Afrobeat has always had a direct agenda, ever since Fela Kuti, its legendary inventor, decided to fight back. Kuti’s Afrobeat style bloomed in Nigeria during the late 1960s, taking the global explosion of funk and mixing it with African highlife and Yoruba music. He translated the musical message of Curtis Mayfield and Sly and the Family Stone, written on the streets of urban America, for millions of oppressed West Africans. Viewers tell of Kuti performances that resembled a heated battlefield with dozens of musicians backing their fearless leader — he often donned war paint for shows — and bouts that seemed like they would never end till one side surrendered.

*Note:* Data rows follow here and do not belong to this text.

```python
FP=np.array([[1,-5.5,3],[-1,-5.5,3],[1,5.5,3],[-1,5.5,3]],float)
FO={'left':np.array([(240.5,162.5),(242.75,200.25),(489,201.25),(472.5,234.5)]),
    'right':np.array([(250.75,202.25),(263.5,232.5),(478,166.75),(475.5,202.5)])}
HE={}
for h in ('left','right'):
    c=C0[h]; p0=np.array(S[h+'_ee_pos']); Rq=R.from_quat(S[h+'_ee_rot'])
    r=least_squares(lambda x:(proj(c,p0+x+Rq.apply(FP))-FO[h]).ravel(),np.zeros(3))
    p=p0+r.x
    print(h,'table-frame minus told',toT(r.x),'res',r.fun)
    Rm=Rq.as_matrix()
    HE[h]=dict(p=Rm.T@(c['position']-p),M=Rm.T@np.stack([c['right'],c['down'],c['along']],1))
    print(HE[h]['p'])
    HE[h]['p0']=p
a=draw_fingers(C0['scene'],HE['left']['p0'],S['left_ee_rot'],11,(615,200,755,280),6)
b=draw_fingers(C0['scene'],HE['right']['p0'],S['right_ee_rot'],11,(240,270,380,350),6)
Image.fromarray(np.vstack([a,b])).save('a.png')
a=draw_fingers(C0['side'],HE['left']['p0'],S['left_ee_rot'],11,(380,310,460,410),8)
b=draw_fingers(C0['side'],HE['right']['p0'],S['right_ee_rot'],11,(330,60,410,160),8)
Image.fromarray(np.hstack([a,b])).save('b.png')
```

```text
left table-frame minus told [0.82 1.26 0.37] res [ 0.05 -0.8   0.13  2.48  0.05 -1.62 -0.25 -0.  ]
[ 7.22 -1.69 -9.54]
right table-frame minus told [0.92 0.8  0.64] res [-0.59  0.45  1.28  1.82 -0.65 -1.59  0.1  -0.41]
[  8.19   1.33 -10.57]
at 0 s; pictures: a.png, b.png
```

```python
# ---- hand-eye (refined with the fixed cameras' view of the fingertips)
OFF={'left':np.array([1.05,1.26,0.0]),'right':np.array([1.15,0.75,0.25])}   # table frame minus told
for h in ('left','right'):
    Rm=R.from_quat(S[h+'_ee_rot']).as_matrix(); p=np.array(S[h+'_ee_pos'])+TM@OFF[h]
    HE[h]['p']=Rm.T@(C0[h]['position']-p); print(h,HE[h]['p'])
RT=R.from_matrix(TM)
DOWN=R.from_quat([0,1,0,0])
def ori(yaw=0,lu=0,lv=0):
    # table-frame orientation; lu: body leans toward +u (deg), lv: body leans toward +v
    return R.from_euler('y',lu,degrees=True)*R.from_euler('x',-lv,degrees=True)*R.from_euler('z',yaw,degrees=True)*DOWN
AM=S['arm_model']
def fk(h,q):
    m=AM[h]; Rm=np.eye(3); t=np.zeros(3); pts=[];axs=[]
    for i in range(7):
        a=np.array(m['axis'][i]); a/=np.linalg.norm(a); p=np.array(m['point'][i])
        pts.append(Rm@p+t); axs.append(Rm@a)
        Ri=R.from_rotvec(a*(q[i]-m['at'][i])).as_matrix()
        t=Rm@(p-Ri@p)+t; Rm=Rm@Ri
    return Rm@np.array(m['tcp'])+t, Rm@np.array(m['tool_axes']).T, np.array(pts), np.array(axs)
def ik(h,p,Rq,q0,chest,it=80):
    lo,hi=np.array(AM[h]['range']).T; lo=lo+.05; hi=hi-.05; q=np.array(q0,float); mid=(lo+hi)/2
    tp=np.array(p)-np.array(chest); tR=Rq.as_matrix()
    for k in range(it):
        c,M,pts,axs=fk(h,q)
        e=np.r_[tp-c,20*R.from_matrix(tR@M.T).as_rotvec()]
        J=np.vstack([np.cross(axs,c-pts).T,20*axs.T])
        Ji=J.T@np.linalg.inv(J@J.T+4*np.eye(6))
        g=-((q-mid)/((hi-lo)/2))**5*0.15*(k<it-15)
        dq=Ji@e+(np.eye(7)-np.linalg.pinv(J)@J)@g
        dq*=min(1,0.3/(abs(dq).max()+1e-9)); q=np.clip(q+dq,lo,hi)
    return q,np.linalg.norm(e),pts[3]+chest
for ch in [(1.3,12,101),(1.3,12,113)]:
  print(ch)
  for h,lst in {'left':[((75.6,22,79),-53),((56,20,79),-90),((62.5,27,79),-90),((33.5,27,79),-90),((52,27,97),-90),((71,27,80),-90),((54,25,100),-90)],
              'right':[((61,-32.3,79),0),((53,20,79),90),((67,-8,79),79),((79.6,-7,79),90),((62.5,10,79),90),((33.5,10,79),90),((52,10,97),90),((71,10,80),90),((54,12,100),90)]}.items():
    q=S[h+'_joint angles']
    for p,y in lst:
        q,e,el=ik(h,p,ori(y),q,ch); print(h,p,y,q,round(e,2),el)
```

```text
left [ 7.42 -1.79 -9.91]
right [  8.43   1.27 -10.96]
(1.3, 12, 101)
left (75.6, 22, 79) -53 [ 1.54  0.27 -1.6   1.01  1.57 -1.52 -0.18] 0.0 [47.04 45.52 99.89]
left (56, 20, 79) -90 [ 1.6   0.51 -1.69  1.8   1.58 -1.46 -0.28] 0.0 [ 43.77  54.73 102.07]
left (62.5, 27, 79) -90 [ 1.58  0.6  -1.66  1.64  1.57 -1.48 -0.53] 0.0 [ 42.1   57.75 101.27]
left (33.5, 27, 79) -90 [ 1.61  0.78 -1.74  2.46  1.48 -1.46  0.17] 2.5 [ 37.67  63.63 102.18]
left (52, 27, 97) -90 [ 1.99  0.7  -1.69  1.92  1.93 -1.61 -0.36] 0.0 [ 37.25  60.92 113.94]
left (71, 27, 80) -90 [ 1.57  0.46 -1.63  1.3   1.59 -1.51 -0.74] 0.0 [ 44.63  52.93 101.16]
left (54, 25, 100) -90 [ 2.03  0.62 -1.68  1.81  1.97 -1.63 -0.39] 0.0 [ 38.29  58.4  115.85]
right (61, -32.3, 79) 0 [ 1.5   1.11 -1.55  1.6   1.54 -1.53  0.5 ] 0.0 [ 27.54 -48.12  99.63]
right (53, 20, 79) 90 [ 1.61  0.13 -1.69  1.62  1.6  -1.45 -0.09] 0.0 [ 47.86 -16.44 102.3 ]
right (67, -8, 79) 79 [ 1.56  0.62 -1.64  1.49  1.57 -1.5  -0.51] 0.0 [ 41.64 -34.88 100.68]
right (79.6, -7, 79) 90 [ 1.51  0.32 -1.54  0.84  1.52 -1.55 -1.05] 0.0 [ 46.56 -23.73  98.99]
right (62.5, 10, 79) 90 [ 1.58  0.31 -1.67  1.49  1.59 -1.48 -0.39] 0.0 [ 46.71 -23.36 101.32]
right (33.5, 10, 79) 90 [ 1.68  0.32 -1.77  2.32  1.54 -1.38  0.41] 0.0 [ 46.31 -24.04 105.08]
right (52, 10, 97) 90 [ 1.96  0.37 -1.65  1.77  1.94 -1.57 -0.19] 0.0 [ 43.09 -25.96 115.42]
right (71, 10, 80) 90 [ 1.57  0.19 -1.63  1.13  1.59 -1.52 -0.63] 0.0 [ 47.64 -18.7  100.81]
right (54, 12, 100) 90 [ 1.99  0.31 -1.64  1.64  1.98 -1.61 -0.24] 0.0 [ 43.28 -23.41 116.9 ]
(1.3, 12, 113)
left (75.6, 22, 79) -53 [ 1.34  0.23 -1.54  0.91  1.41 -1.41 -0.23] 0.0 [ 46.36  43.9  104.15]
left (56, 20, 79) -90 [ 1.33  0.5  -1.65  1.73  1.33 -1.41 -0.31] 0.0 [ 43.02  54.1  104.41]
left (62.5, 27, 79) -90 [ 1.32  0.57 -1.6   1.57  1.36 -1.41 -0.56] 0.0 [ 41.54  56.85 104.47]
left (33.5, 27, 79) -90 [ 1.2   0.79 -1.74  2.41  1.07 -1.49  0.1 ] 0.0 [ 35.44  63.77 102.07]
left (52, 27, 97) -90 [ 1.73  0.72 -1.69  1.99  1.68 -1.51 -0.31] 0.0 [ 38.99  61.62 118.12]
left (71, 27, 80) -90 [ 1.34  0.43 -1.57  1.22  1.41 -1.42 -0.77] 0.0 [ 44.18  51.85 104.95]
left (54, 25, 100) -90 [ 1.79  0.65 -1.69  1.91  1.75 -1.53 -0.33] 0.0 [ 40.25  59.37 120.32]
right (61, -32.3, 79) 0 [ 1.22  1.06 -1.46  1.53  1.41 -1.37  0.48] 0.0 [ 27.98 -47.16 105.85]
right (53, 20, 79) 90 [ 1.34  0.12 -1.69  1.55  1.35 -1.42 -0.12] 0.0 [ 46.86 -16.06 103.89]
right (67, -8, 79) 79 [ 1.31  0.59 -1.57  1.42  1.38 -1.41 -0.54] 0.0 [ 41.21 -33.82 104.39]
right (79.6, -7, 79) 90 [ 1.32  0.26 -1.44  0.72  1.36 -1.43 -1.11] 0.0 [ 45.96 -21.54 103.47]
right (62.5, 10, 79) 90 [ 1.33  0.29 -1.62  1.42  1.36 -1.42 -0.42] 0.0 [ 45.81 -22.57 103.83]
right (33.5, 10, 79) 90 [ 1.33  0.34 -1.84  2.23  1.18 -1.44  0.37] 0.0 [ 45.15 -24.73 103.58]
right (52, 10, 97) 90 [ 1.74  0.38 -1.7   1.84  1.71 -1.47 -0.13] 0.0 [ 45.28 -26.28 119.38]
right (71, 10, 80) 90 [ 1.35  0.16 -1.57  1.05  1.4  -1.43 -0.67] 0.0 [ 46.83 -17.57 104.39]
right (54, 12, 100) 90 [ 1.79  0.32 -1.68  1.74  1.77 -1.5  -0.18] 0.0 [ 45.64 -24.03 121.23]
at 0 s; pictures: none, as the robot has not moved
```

Even now, Afrobeat won’t kill you with kindness or change your ways through love — put a flower in Kuti’s gun and you’ll get blasted. This is music for the huddled masses, not a feel-good exercise to tug at the heartstrings of the powerful. It follows that Kuti — a polygamist, presidential candidate, and cultural phenomenon — became a political prisoner when Nigeria’s military junta attempted to quell the musical movement that was planting the seeds of revolution.
Fast-forward to the 21st century: With war and political deception once again on the front pages and, more important, on the minds of young people, Afrobeat is providing a much-needed niche. The sound is being embraced among jam-band earthies who want an honest government that will work to reverse human-made environmental devastation and Latino listeners faced with the anti-immigration issues.
Filled with activist-minded residents ready to get behind authentic revolutions, San Francisco is proving a leader in the revival, playing host to the second annual Afrofunk Music Festival, the only gathering in the world devoted to Afrobeat, though the event encompasses music from great world music artists like Prince Diabaté. Sila Mutungi, the festival’s producer and vocalist of Sila and the Afrofunk Experience, describes the festival’s goal as a fun, positive one, “but ultimately, we’re here to raise awareness and money to fight the tragic famine and genocide happening right now to children and families in Sudan, Niger, and my own country, Kenya.” Proceeds will go to the Save the Children Emergency Relief Fund to aid Africa’s most susceptible population.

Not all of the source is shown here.